Juliana olha detidamente a avó, seu olhar
carregado de raiva, encontra o olhar terno de
Ana. Para Juliana, aquele olhar a entristece,
vê nele a resignação. Depois de um longo
tempo em silêncio, – Posso olhar sua caixa
de retratos? Não houve tempo nem da avó
reagir. A avó, que parecia se sentir violada
em seus segredos, à medida que era indagada,
foi se submetendo à vontade da neta.
– Quem é este? Ana respondia e a neta reagia,
– O tio Luiz? Não acredito. A tarde se
vai com avó e neta revirando fotos e conversando
sobre elas. Anoitece, alguém bate à
porta do quarto. É Mariana, mãe de Juliana.
– Vamos jantar, gente, está ficando tarde.
Ela levanta a cabeça rumo a imagem de N S
Aparecida, sua santa de fé, e contendo o nó
na garganta, se persigna e com a voz sem o
embargo do choro, - Minha santinha, obrigada
pela neta que me destes. As duas saem
abraçadas pela casa e o contentamento de
Ana assusta a neta.
Juliana entra no quarto da mãe aconchega-se
junto a ela.
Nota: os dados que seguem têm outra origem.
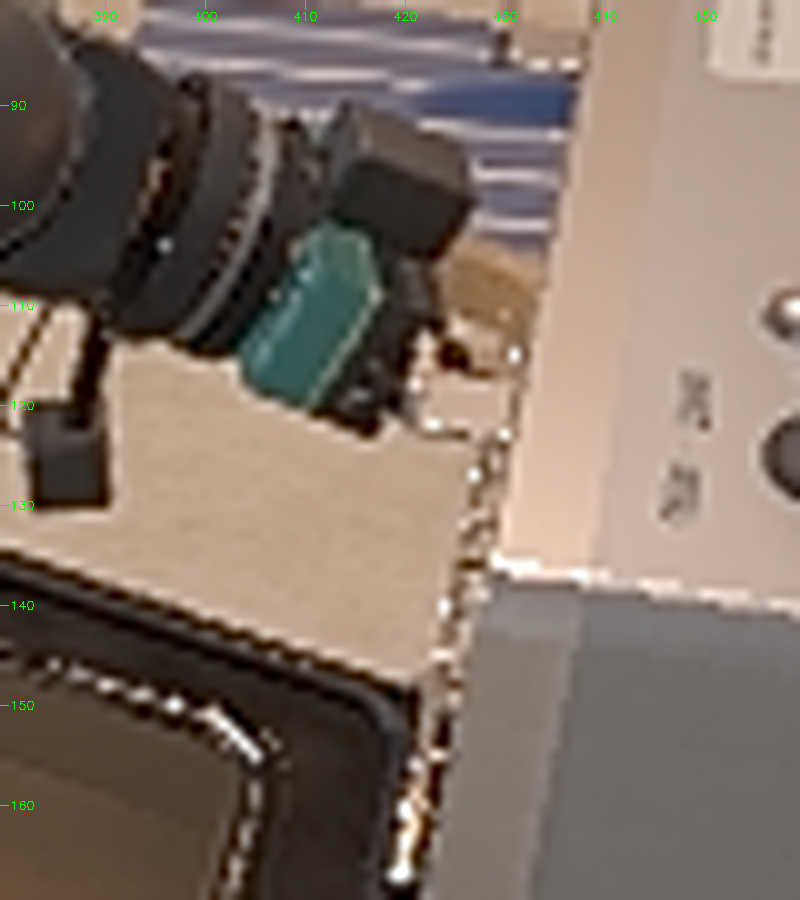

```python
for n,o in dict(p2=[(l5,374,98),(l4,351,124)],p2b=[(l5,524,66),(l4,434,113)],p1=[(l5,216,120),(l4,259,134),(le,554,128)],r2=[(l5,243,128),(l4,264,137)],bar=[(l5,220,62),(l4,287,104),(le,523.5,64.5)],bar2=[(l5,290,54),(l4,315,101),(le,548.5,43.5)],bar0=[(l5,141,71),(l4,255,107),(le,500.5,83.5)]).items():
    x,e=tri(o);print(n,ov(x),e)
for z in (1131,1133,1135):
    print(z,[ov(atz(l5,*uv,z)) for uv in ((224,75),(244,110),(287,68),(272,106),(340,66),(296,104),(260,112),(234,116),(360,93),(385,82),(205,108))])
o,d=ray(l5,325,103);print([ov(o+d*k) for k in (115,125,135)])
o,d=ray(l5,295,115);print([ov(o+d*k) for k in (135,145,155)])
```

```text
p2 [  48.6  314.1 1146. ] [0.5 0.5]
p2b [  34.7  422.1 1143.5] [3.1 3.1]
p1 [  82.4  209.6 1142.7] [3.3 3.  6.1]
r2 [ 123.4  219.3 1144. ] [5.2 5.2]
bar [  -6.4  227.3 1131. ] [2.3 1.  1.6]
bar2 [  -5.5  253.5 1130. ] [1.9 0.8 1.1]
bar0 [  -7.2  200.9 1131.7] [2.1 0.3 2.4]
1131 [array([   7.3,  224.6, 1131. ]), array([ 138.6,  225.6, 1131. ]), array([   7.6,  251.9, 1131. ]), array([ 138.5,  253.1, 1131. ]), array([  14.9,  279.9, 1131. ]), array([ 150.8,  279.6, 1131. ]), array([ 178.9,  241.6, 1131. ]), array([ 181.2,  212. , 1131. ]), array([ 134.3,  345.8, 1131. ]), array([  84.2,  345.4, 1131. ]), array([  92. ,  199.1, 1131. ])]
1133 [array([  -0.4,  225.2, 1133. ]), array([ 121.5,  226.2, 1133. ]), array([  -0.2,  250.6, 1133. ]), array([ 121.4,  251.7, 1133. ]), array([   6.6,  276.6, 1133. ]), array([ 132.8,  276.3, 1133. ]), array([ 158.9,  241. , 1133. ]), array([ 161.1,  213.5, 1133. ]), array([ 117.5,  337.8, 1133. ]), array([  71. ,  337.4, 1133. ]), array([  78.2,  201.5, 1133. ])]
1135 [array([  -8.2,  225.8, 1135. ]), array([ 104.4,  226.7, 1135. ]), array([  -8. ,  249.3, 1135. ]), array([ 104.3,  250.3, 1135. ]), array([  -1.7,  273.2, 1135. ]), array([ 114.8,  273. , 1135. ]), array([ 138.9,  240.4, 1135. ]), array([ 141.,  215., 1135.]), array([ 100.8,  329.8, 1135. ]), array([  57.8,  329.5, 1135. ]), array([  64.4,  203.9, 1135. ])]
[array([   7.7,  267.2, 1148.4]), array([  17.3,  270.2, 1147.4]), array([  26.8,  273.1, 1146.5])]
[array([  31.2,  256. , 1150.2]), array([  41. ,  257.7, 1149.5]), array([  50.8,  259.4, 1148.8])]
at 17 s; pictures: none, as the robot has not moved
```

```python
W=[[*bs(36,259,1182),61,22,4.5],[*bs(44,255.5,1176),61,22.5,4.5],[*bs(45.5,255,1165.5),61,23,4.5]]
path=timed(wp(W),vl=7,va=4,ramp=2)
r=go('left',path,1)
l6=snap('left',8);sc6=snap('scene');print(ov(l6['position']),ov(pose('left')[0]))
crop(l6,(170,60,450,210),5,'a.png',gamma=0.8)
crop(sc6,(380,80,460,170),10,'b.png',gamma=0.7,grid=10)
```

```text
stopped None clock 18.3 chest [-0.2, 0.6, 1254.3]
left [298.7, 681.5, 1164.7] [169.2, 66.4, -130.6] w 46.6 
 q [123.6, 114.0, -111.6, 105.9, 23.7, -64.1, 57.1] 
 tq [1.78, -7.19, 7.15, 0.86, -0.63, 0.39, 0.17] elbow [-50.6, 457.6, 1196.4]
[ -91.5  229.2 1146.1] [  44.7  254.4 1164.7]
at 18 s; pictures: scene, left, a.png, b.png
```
Com o dedo encaracola ainda
mais um dos seus cachos de cabelo e permanece
pensativa. – Juliana... te conheço. Vai,
desembucha! – Sabe o que, é mãe? É a Vó.
Esta tarde, levei um choque. Estou pasma,
ela não tem passado, ela vive o passado do
meu avô. – O que é isso meu anjo? – Você
já viu a caixa de retratos dela? – Não,
nunca me mostrou. Ela sempre me disse que
papai nunca se deixou fotografar. E ela também
é arredia a fotos. Para mim ela só tem
fotos de filhos e netos. – Mãe, você está redondamente
enganada. Existem diversos retratos
feitos em Portugal, e vários na Itália.
Muitas fotos do tio João emburrado ao lado
do Vô e algumas do tio Luiz bebê, que a Vó
diz ser do batizado dele. Ele no colo do Vô.